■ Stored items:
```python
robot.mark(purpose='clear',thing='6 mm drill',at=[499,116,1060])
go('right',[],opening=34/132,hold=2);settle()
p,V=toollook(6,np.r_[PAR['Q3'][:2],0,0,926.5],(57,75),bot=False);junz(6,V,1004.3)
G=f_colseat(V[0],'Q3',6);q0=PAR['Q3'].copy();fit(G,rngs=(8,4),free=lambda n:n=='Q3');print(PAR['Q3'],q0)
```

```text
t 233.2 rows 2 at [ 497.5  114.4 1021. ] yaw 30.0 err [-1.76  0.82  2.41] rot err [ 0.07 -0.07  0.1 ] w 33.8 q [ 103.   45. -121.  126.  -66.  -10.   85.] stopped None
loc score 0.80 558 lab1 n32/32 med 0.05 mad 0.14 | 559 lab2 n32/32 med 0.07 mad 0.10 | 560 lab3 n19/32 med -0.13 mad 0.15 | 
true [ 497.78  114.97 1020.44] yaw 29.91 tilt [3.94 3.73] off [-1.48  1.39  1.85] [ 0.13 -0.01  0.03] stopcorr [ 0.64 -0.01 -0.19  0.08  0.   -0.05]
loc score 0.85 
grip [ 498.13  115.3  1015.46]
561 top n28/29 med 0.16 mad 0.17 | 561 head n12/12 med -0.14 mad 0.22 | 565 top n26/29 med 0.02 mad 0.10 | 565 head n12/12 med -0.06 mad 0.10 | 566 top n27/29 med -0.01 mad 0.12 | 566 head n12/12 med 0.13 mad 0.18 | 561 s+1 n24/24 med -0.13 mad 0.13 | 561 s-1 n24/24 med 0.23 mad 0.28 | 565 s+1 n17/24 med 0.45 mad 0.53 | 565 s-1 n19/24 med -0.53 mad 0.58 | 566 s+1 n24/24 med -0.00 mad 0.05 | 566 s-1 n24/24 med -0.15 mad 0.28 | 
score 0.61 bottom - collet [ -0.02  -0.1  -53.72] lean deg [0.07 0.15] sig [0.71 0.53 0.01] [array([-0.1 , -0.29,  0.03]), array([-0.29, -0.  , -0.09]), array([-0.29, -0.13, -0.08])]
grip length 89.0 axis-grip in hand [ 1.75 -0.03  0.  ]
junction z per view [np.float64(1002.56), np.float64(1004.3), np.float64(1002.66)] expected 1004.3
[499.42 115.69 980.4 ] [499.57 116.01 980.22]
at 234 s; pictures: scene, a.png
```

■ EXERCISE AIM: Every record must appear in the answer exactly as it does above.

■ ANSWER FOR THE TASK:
```python
robot.mark(purpose='clear',thing='6 mm drill',at=[499,116,1060])
go('right',[],opening=34/132,hold=2);settle()
p,V=toollook(6,np.r_[PAR['Q3'][:2],0,0,926.5],(57,75),bot=False);junz(6,V,1004.3)
G=f_colseat(V[0],'Q3',6);q0=PAR['Q3'].copy();fit(G,rngs=(8,4),free=lambda n:n=='Q3');print(PAR['Q3'],q0)
```

```text
t 233.2 rows 2 at [ 497.5  114.4 1021. ] yaw 30.0 err [-1.76  0.82  2.41] rot err [ 0.07 -0.07  0.1 ] w 33.8 q [ 103.   45. -121.  126.  -66.  -10.   85.] stopped None
loc score 0.80 558 lab1 n32/32 med 0.05 mad 0.14 | 559 lab2 n32/32 med 0.07 mad 0.10 | 560 lab3 n19/32 med -0.13 mad 0.15 | 
true [ 497.78  114.97 1020.44] yaw 29.91 tilt [3.94 3.73] off [-1.48  1.39  1.85] [ 0.13 -0.01  0.03] stopcorr [ 0.64 -0.01 -0.19  0.08  0.   -0.05]
loc score 0.85 
grip [ 498.13  115.3  1015.46]
561 top n28/29 med 0.16 mad 0.17 | 561 head n12/12 med -0.14 mad 0.22 | 565 top n26/29 med 0.02 mad 0.10 | 565 head n12/12 med -0.06 mad 0.10 | 566 top n27/29 med -0.01 mad 0.12 | 566 head n12/12 med 0.13 mad 0.18 | 561 s+1 n24/24 med -0.13 mad 0.13 | 561 s-1 n24/24 med 0.23 mad 0.28 | 565 s+1 n17/24 med 0.45 mad 0.53 | 565 s-1 n19/24 med -0.53 mad 0.58 | 566 s+1 n24/24 med -0.00 mad 0.05 | 566 s-1 n24/24 med -0.15 mad 0.28 | 
score 0.61 bottom - collet [ -0.02  -0.1  -53.72] lean deg [0.07 0.15] sig [0.71 0.53 0.01] [array([-0.1 , -0.29,  0.03]), array([-0.29, -0.  , -0.09]), array([-0.29, -0.13, -0.08])]
grip length 89.0 axis-grip in hand [ 1.75 -0.03  0.  ]
junction z per view [np.float64(1002.56), np.float64(1004.3), np.float64(1002.66)] expected 1004.3
[499.42 115.69 980.4 ] [499.57 116.01 980.22]
at 234 s; pictures: scene, a.png
```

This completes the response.